Any such solutions (solutions to the new problem that are not solutions to the original problem) are sometimes called "extraneous solutions". Extraneous means "coming from the outside". In this case, it's a solution that comes from "outside" the original problem.
Solution 2:
It is often called an extraneous solution, or extraneous root. And it is not a solution of the original equation. This can be kind of confusing, since a black cat is still a cat. Think of an extraneous solution as a fake solution. (Thanks to the comment by Rahul Narain for this last formulation.)
The term extraneous solution occurs mainly in secondary school mathematics.
Solution 3:
The square root sign always means the positive square root, so the only solution is $x=4$. You introduced the 'phantom' solution when you squared both sides.
Solution 4:
Squaring both sides preserves equality (thus, if $a = b$, then $a^2 = b^2$), but squaring might not preserve inequality (for example, $2 \neq -2$, but their squares are equal). The "preserves equality" property means that you won't lose any solutions by squaring, but the "might not preserve inequality" means that you might gain solutions (i.e. the squared equation might have solutions that the pre-squared equation doesn't have).

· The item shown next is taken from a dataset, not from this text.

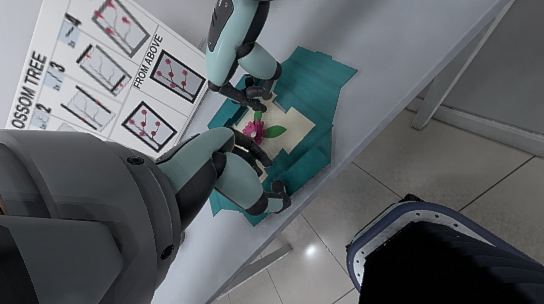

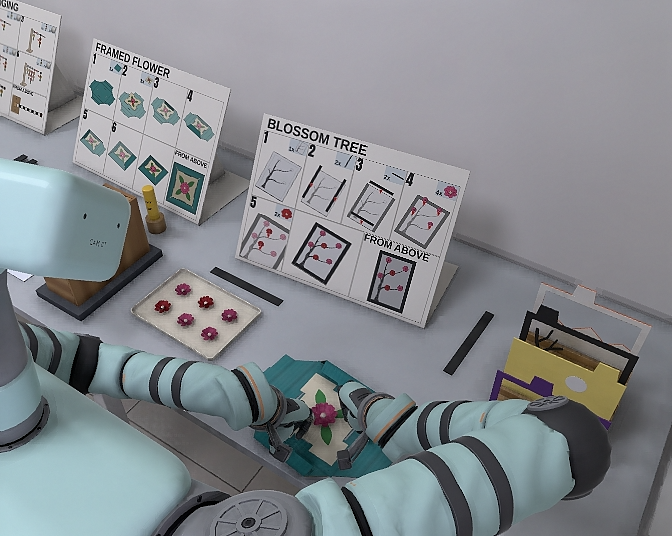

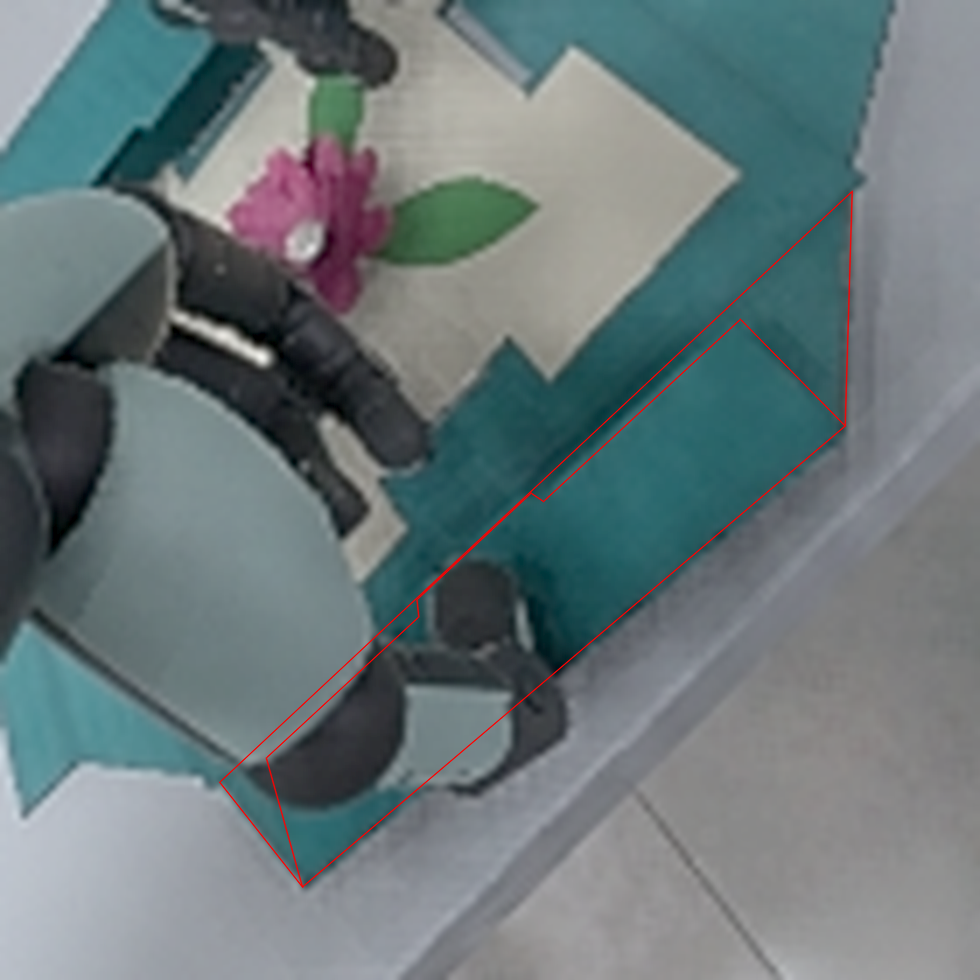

In your case, $x = -1$ happens to be a situation where an inequality becomes an equality after squaring. In fact, when $x = -1$, then $\sqrt{x+5} = 2$ and $x - 1 = -2.$ Thus, $x = -1$ is not a solution to the pre-squared equation (because $2$ is not equal to $-2$), but $x = -1$ will be a solution to the squared equation (because the square of $2$ is equal to the square of $-2$). It's for this reason that you're told in high school algebra (or you should have been told) that you must check all solutions if at some point you squared both sides of an equation. Google (together) the phrase "extraneous solution" and "radical".